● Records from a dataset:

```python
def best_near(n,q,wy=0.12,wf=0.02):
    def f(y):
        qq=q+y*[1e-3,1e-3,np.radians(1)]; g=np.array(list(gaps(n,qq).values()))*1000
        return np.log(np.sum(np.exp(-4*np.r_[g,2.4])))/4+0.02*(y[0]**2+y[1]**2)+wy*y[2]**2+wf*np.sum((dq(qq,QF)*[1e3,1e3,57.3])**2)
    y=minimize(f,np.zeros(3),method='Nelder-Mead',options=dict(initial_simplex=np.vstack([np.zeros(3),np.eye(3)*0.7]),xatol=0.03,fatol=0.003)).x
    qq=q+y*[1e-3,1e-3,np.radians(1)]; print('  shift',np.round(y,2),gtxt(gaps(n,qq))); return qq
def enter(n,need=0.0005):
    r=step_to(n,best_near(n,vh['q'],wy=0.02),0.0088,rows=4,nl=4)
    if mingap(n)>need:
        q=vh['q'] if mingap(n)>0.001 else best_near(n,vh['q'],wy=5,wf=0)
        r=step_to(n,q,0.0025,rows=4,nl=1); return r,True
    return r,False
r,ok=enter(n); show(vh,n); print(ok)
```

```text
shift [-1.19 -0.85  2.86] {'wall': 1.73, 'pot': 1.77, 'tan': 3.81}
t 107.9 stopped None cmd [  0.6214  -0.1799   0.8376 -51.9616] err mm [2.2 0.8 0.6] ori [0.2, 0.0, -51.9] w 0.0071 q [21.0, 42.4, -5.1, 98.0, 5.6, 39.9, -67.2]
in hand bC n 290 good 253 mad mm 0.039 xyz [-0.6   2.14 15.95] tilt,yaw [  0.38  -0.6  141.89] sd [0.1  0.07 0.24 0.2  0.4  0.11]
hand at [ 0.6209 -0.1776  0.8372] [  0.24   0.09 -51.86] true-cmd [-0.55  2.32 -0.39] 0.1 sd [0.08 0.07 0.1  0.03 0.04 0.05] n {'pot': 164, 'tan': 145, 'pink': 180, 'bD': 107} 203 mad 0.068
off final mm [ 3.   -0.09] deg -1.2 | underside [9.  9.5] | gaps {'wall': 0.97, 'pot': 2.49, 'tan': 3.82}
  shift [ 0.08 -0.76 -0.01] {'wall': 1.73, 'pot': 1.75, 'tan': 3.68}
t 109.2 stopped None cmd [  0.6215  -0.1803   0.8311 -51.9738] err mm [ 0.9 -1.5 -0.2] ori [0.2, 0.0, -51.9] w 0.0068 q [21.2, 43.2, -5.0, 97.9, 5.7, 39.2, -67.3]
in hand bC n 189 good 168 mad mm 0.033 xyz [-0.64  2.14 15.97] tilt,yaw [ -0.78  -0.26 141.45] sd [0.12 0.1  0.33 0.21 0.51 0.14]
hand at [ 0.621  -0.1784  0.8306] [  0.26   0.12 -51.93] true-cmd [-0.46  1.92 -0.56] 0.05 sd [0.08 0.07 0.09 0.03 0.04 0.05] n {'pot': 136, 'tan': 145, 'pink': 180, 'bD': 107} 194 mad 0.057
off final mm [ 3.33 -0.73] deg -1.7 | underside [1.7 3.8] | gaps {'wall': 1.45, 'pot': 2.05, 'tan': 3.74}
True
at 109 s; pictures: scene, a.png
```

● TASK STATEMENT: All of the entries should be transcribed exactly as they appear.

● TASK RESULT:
```python
def best_near(n,q,wy=0.12,wf=0.02):
    def f(y):
        qq=q+y*[1e-3,1e-3,np.radians(1)]; g=np.array(list(gaps(n,qq).values()))*1000
        return np.log(np.sum(np.exp(-4*np.r_[g,2.4])))/4+0.02*(y[0]**2+y[1]**2)+wy*y[2]**2+wf*np.sum((dq(qq,QF)*[1e3,1e3,57.3])**2)
    y=minimize(f,np.zeros(3),method='Nelder-Mead',options=dict(initial_simplex=np.vstack([np.zeros(3),np.eye(3)*0.7]),xatol=0.03,fatol=0.003)).x
    qq=q+y*[1e-3,1e-3,np.radians(1)]; print('  shift',np.round(y,2),gtxt(gaps(n,qq))); return qq
def enter(n,need=0.0005):
    r=step_to(n,best_near(n,vh['q'],wy=0.02),0.0088,rows=4,nl=4)
    if mingap(n)>need:
        q=vh['q'] if mingap(n)>0.001 else best_near(n,vh['q'],wy=5,wf=0)
        r=step_to(n,q,0.0025,rows=4,nl=1); return r,True
    return r,False
r,ok=enter(n); show(vh,n); print(ok)
```

```text
shift [-1.19 -0.85  2.86] {'wall': 1.73, 'pot': 1.77, 'tan': 3.81}
t 107.9 stopped None cmd [  0.6214  -0.1799   0.8376 -51.9616] err mm [2.2 0.8 0.6] ori [0.2, 0.0, -51.9] w 0.0071 q [21.0, 42.4, -5.1, 98.0, 5.6, 39.9, -67.2]
in hand bC n 290 good 253 mad mm 0.039 xyz [-0.6   2.14 15.95] tilt,yaw [  0.38  -0.6  141.89] sd [0.1  0.07 0.24 0.2  0.4  0.11]
hand at [ 0.6209 -0.1776  0.8372] [  0.24   0.09 -51.86] true-cmd [-0.55  2.32 -0.39] 0.1 sd [0.08 0.07 0.1  0.03 0.04 0.05] n {'pot': 164, 'tan': 145, 'pink': 180, 'bD': 107} 203 mad 0.068
off final mm [ 3.   -0.09] deg -1.2 | underside [9.  9.5] | gaps {'wall': 0.97, 'pot': 2.49, 'tan': 3.82}
  shift [ 0.08 -0.76 -0.01] {'wall': 1.73, 'pot': 1.75, 'tan': 3.68}
t 109.2 stopped None cmd [  0.6215  -0.1803   0.8311 -51.9738] err mm [ 0.9 -1.5 -0.2] ori [0.2, 0.0, -51.9] w 0.0068 q [21.2, 43.2, -5.0, 97.9, 5.7, 39.2, -67.3]
in hand bC n 189 good 168 mad mm 0.033 xyz [-0.64  2.14 15.97] tilt,yaw [ -0.78  -0.26 141.45] sd [0.12 0.1  0.33 0.21 0.51 0.14]
hand at [ 0.621  -0.1784  0.8306] [  0.26   0.12 -51.93] true-cmd [-0.46  1.92 -0.56] 0.05 sd [0.08 0.07 0.09 0.03 0.04 0.05] n {'pot': 136, 'tan': 145, 'pink': 180, 'bD': 107} 194 mad 0.057
off final mm [ 3.33 -0.73] deg -1.7 | underside [1.7 3.8] | gaps {'wall': 1.45, 'pot': 2.05, 'tan': 3.74}
True
at 109 s; pictures: scene, a.png
```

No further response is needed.